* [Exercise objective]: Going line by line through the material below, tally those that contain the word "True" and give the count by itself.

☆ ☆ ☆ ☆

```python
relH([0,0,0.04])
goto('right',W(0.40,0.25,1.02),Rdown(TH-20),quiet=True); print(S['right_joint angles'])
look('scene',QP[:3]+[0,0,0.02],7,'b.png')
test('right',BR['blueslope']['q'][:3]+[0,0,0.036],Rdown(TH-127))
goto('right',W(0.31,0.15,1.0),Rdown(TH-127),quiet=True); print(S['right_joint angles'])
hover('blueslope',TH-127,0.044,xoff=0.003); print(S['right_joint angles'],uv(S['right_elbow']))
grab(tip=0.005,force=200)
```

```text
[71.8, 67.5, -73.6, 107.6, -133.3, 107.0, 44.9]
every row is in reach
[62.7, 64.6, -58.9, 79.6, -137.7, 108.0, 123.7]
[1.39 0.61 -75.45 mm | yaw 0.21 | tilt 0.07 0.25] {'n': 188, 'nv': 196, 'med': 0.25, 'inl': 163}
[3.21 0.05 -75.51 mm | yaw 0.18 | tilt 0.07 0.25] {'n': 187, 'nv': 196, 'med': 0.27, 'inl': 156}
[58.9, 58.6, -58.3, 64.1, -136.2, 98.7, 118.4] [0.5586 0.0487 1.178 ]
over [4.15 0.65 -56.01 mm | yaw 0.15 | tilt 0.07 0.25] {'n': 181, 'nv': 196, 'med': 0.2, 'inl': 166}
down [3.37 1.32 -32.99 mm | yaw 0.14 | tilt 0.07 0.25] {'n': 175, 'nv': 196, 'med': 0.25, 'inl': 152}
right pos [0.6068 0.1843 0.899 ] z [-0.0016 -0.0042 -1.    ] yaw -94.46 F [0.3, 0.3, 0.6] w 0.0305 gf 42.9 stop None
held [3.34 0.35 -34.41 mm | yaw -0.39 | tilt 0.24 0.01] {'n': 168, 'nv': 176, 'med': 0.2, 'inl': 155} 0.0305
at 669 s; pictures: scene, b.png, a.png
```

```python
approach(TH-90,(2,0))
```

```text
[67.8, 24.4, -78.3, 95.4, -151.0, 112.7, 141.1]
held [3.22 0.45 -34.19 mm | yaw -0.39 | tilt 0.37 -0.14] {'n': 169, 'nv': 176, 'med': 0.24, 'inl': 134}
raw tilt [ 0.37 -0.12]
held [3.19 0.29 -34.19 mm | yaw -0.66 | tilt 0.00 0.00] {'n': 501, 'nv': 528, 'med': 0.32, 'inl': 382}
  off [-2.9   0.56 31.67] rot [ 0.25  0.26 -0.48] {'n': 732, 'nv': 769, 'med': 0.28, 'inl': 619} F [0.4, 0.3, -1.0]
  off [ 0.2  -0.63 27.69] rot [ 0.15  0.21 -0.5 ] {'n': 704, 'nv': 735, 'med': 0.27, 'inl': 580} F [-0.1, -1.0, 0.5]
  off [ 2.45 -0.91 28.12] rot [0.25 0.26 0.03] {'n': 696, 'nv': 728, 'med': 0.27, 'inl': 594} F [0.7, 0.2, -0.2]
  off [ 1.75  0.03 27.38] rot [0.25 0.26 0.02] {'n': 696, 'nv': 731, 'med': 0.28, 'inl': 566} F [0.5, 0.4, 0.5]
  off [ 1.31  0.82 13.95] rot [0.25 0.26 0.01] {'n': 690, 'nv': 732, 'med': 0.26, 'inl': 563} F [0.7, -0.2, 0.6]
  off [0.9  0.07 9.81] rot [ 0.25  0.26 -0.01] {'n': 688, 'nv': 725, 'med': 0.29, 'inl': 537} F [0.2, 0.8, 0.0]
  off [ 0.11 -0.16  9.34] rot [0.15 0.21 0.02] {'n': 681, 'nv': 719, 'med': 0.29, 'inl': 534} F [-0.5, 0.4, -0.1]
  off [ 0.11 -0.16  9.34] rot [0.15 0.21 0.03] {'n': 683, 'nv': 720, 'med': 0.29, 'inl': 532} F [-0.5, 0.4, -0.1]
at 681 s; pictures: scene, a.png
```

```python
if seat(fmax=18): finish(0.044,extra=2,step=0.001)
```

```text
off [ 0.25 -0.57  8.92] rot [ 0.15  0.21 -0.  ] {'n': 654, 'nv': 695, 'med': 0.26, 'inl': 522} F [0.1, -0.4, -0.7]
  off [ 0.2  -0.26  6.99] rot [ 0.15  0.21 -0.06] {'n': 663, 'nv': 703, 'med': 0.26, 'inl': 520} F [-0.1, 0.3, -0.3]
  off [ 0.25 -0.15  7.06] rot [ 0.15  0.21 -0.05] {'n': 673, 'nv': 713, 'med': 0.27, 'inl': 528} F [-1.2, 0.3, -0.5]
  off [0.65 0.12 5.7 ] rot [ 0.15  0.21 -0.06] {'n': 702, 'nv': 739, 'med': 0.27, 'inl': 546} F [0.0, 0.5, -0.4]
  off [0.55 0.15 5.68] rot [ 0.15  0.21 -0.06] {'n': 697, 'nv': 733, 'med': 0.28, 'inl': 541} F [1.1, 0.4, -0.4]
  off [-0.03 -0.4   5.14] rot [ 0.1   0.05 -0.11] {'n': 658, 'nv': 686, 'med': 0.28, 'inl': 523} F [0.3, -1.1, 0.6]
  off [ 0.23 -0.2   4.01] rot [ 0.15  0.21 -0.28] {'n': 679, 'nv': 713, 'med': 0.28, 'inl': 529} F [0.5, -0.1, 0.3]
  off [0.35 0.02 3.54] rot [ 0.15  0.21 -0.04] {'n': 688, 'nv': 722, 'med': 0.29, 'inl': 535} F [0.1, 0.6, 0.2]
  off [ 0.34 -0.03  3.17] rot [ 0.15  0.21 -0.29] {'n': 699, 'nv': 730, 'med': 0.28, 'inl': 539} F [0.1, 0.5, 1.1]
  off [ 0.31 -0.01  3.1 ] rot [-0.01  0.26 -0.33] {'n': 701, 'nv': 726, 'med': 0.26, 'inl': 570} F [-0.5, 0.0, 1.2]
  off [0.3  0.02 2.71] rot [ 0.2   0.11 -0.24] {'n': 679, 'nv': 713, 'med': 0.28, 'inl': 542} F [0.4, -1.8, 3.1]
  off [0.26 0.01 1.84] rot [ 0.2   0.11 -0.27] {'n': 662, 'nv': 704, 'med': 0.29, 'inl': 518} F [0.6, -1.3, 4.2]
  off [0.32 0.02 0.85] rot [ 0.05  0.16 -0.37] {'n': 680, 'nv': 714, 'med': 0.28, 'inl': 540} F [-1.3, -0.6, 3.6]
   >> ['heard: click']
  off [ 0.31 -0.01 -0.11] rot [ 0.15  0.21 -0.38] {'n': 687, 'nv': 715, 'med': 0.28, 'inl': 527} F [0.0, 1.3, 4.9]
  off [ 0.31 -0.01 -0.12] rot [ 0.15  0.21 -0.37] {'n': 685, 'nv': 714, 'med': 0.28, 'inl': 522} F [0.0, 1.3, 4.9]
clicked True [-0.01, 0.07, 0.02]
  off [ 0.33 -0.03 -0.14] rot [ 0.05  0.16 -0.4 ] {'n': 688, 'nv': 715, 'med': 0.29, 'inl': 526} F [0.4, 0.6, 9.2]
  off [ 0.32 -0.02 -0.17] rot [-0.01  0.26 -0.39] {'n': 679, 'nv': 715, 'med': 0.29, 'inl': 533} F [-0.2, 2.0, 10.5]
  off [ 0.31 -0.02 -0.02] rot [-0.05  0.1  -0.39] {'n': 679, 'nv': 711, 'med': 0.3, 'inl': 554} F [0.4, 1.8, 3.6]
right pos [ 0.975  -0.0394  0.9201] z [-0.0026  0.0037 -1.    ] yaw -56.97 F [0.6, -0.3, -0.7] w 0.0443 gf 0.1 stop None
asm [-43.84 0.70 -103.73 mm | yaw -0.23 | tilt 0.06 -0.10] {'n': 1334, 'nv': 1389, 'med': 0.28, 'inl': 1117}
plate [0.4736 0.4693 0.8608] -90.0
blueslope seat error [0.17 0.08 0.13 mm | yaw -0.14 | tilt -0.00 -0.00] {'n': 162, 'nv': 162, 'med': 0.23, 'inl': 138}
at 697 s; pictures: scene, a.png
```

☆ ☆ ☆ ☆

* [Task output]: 3